This story about the little prince fits well among classics like Aesop’s and Jean de la Fontaine’s fables, Hans Christian Andersen’s fairy tales, George Orwell’s Animal Farm, and more recent works like Carlie Mackery’s The Boy, the Mole, the Fox and the Horse, James Norbury’s Big Panda and Tiny Dragon and Toon Tellegen’s fables. I can only describe it as a poetic modern fairy tale with an incredible philosophical depth to it. The story warms my heart, time and again. I certainly recommend reading and rereading it, not only because it is a short book that does not take too long to read, but especially because it provokes its reader’s thoughts and pushes them to reflect on it. The Little Prince wants to be shared and discussed. I myself have read it several times now, and every time I read it I discover something new: a new quote I had not really noticed before, a new meaning hiding just behind the words, a new thought I had not yet stumbled upon.

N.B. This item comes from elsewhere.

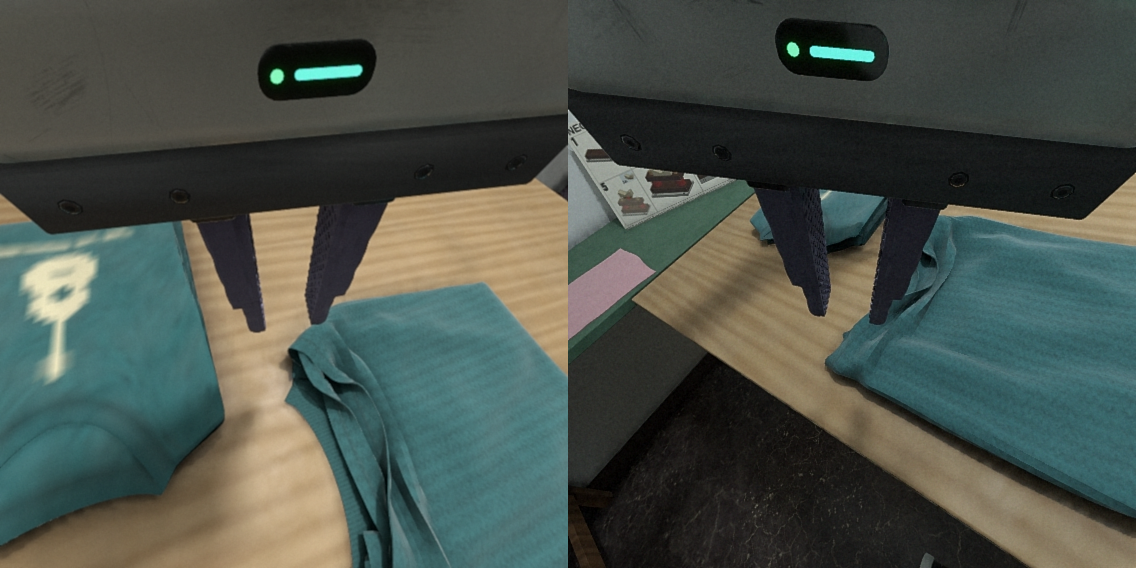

Once you have read The Little Prince, it will take hold of you and never let you go. Time and again, I realise just how strong the hold of this story on one’s heart is. When I worked in a bookshop, customers, many a time, bought a copy of the book and told me with proud smiles on their faces that they collected copies from the different languages of the places they had visited. They showed me pictures of their The Little Prince bookshelves, which were way more than just a display of different copies of the book in different languages. These shelves, told stories of the journeys these proud owners had been on, what they had seen, the people they had met along the way. There is so much more beneath the surface, for those who are willing to look further than a picture, further than a children’s story about a little prince, for those who actually see that this book is trying to teach us a certain way of life.

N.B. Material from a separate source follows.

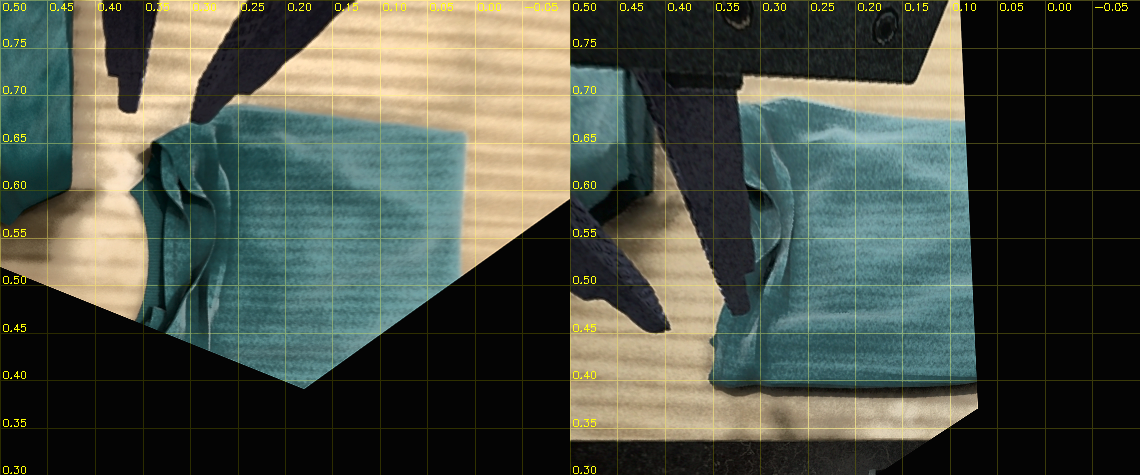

This way of life is important for all grown-ups. De Saint-Exupéry dedicated this book to children and to the grown-ups that can still remember they once were children, even though he thinks few of them do. The Little Prince teaches us to tap into our inner child, the child that has been silenced over the years, but that is still alive in each of us. The child that can forget all the systems, numbers, figures, and binaries we have forced our world into. The child that keeps asking questions without giving up, without preformulating the answers, without prejudice, without reasoning from an existing paradigm. The child that does not simply put labels on the people, animals, nature and other entities in this world, but actually looks at them with wonder, curiosity, and imagination. It sees everything as if for the very first time since it can still be in awe of the world. On page 101, De Saint-Exupéry (1995) lets us in on a secret: ‘‘very simply: you can only see things clearly with your heart. What is essential, is invisible to the eye’’ (101). There is so much more than our eyes can see, there is more behind the numbers, definitions, systems, divisions and binaries. The world is more complicated and more beautiful. Let us close our grown-up eyes that have been shaped by paradigms, prejudices, and labels in order to enable our children’s eyes to be opened. Those are the eyes of our hearts that look at the world with wonder and without judgement. Let us take the time to fill the pockets in our heads and in our hearts with the sights these eyes give us.

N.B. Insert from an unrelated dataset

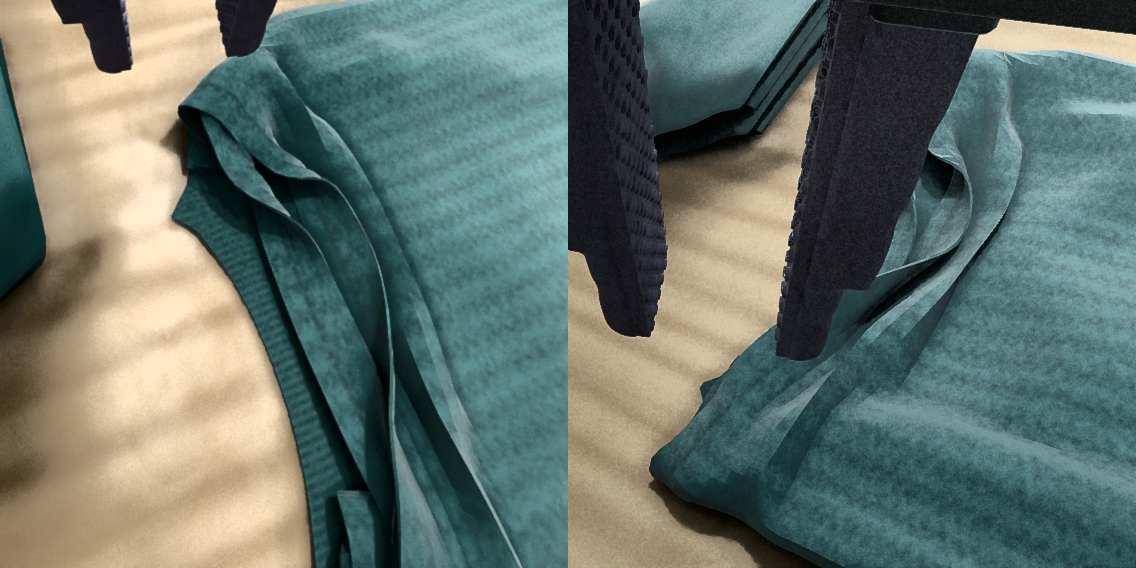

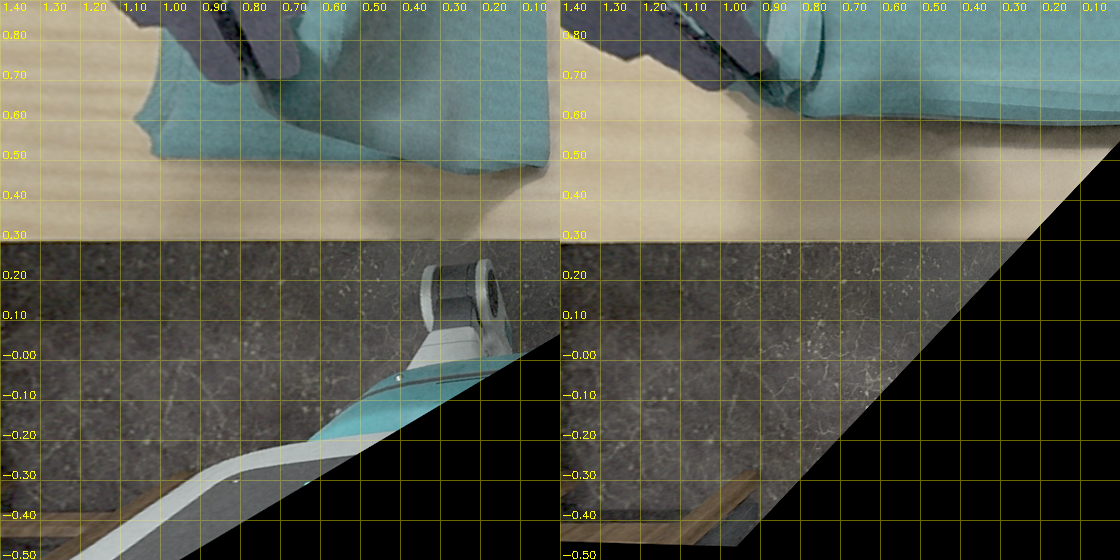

The stars shine bright tonight. The skies are clear and Asteroid B 612 is visible. If one day, in the future, you look up at the night sky and you cannot see it, that is fine. Now you know it exists, you will see it everywhere, even when it’s invisible. If you listen closely you will hear the little prince’s voice: ‘‘At night, you will look up at the stars. Mine is too small to point out to you. It is better that way. For you, my star will be just one of many stars. That way, you will love watching all of them’’ (122).


Bibliography

De Saint-Exupéry, Antoine. 1995. The Little Prince. Translated by T.V.F. Cuffe. London: Puffin Books.